We landed in Marina Del Rey, moved to Mar Vista, then to Santa Monica. Then, literally, his first day out of bed, he said, “Let’s take a drive to Topanga.” We’d been hearing about it, so we just drove up, popped into different stores, and in Pebbles, this lovely woman said, “Oh, this is a great town, and there are great schools, in fact, the Manzanita School just
opened up and people are moving here for it.”

That was a year ago (2015). Of course, we went to Manzanita and checked it out. I had written the cookbook that had just come out, so I told the woman in the front office about my cookbook. She said, “Oh, you’ve got to meet the chef here.” The students had just caught their own fish and cooked it up that day. She said, “I really want to roast a whole goat,” and this was what my cookbook is about so we just kept coming back and
fell in love with the school. I had tried to change the school lunches in Massachusetts for ten years.

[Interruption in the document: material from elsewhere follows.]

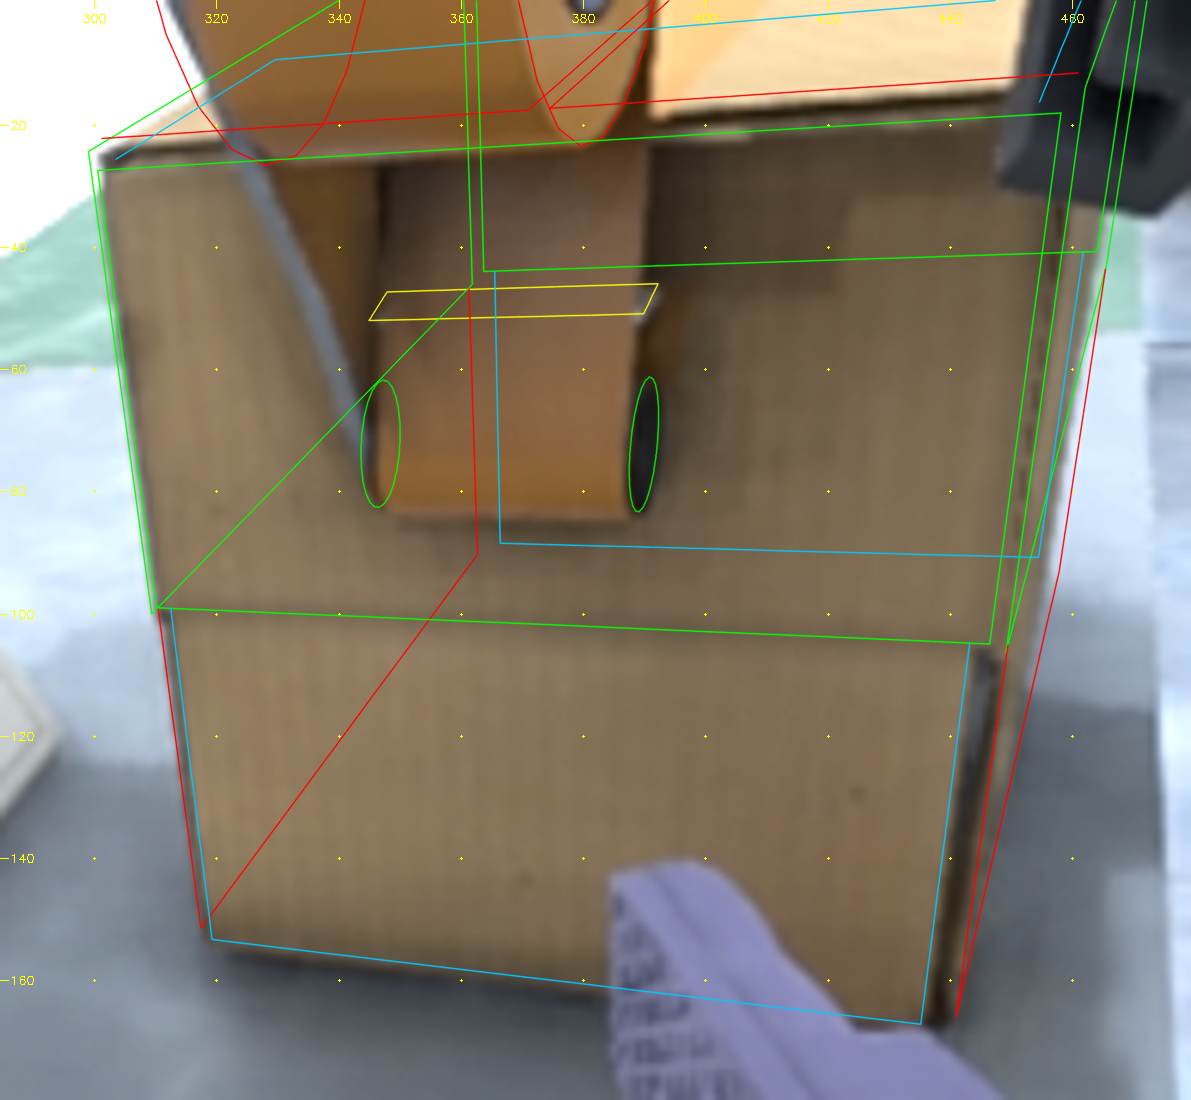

We realized that we loved the school, but couldn’t afford it. They told us, “Just apply. You never know. We have financial aid.”

We threw it all together in one week. Our triplets were going into sixth grade. We put it out there in the Universe, filled out all the applications, and received 90 percent aid to Manzanita for the triplets. We enrolled the two little ones in Topanga Elementary.

We found a great rental and knew this was our spot. We couldn’t be happier. We feel like we’ve finally settled, our kids are thriving, and the community has welcomed us with open arms.

My husband’s been healing and when he was on pain meds in Santa Monica he was, like, “I think I need a bus or a camper or something for my office,” and I said, “Okay, whatever.” An hour later, he was, like, “We own a bus!” He had bought this old, 1969 school bus, a junker, in Compton. After months of trying to fix it so it’s roadworthy, the people drove it up—we live at the top of Portage Circle, so it’s like way, way, way, way up—and he converted that big blue bus into his office. Only in Topanga would this fly! We love it. That’s what brought us here.

Hilary Boynton. Photo by Katie Dalsemer

KM: You wrote a cookbook. What is your cookbook?
HB: I wrote a cookbook called the Heal Your Gut Cookbook, which chronicles our family’s journey on this healing diet, the “GAPS Diet,” the Gut and Psychology Syndrome, the gut-brain connection. When we set out to do this diet—it’s like a two-year protocol and
very daunting— there was nothing out there. I’m a self-taught cook and a chef and I feel passionate about people getting back in the kitchen, learning to cook and teaching their kids how to cook. I had been teaching cooking classes and a woman in my class was on the same diet. She was a photographer, and said, “We need to write a cookbook about this!” and we just threw it out there.

When I moved to California, the book came out eight days later and it’s been doing really well. Now, I’m trying to go one step further and write another book and potentially do a TV show. I feel so passionate about people waking up and preventing disease. My husband’s cancerfree, but he has all these side effects, so it’s not something that I’d wish on anybody. Food is medicine.

KM: Was the book inspired by his illness?
HB: No, we had this “Plan 22,” that we were going to move somewhere in the world. He said he needed two years to wrap up his business. About a year-and-a-half later, he got the frying-pan-to-the-head wake-up call with the cancer diagnosis. I had handed the book over to the publisher the week before. California was our Plan 22 now. We kept
it on the down-low, because we knew that we would be forced to go into chemo and radiation if we started telling everybody.

KM: What was it about the place and the people that made you feel that way?
HB: I felt they were “my people.” Back East, I was the freak who was so into food and health, and nobody understood. I felt I belonged out here, and Topanga is just a whole other level of being family-oriented. When we went to the first Halloween thing up at the Community Center, I thought, “Well, if the deal wasn’t sealed already, this is it!” We
walked in, our kids split in every single direction, and we knew they were safe. We love it here.